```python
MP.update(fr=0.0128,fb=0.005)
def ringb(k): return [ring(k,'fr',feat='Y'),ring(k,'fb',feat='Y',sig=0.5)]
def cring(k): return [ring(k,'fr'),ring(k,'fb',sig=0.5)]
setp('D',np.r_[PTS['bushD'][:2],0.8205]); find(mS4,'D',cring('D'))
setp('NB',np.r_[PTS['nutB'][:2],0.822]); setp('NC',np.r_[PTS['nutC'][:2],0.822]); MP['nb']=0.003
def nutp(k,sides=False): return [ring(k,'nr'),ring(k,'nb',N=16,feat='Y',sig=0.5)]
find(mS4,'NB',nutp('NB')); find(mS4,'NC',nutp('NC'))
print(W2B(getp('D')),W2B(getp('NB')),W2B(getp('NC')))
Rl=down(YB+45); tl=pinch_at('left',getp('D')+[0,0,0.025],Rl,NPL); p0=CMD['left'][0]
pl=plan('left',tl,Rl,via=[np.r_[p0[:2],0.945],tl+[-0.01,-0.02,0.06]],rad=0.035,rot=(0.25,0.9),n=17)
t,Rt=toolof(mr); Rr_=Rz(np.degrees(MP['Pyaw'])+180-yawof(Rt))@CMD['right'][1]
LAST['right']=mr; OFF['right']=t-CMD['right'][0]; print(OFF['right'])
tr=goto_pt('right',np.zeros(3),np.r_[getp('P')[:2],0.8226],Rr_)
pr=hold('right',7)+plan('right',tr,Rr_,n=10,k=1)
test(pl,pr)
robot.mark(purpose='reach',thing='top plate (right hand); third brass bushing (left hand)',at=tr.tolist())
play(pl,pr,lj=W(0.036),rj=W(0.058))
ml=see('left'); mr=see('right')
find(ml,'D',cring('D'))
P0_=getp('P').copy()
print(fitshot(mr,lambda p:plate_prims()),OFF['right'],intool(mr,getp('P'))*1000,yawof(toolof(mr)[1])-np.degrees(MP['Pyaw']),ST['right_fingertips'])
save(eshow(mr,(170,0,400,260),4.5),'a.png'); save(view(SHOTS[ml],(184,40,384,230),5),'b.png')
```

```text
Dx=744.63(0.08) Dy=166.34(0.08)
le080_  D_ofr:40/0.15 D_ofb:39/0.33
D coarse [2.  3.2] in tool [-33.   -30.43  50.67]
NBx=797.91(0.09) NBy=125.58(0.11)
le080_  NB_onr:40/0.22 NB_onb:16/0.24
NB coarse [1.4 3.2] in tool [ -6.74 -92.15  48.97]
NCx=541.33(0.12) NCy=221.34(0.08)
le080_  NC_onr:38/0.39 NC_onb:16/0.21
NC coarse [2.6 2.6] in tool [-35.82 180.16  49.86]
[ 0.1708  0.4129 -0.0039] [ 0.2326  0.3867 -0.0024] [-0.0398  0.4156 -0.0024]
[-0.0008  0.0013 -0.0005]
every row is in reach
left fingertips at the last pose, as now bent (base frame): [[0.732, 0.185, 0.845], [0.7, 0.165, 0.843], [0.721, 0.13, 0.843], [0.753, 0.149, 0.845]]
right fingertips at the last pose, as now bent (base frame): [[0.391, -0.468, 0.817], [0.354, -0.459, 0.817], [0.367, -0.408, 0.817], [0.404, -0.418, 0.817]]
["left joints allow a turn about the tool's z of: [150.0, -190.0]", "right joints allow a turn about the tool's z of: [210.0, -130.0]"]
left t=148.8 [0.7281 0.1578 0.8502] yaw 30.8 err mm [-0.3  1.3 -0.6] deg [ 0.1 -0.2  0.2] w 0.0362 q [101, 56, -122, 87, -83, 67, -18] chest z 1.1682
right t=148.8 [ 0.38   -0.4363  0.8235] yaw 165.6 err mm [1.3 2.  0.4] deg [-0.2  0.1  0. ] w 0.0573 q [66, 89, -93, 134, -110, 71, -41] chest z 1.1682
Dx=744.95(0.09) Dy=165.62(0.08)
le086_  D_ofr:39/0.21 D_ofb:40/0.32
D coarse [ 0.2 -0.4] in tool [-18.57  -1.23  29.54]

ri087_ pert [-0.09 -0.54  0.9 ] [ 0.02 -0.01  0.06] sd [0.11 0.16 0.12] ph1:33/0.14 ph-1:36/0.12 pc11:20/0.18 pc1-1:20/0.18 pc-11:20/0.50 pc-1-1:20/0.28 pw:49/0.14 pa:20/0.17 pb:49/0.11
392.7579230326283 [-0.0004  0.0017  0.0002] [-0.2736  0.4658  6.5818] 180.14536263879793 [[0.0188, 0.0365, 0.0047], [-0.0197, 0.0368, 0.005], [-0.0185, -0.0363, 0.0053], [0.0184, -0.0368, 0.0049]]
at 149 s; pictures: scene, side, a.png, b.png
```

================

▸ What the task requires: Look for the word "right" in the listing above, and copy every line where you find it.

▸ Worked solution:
t,Rt=toolof(mr); Rr_=Rz(np.degrees(MP['Pyaw'])+180-yawof(Rt))@CMD['right'][1]
LAST['right']=mr; OFF['right']=t-CMD['right'][0]; print(OFF['right'])
tr=goto_pt('right',np.zeros(3),np.r_[getp('P')[:2],0.8226],Rr_)
pr=hold('right',7)+plan('right',tr,Rr_,n=10,k=1)
robot.mark(purpose='reach',thing='top plate (right hand); third brass bushing (left hand)',at=tr.tolist())
ml=see('left'); mr=see('right')
print(fitshot(mr,lambda p:plate_prims()),OFF['right'],intool(mr,getp('P'))*1000,yawof(toolof(mr)[1])-np.degrees(MP['Pyaw']),ST['right_fingertips'])
right fingertips at the last pose, as now bent (base frame): [[0.391, -0.468, 0.817], [0.354, -0.459, 0.817], [0.367, -0.408, 0.817], [0.404, -0.418, 0.817]]
["left joints allow a turn about the tool's z of: [150.0, -190.0]", "right joints allow a turn about the tool's z of: [210.0, -130.0]"]
right t=148.8 [ 0.38   -0.4363  0.8235] yaw 165.6 err mm [1.3 2.  0.4] deg [-0.2  0.1  0. ] w 0.0573 q [66, 89, -93, 134, -110, 71, -41] chest z 1.1682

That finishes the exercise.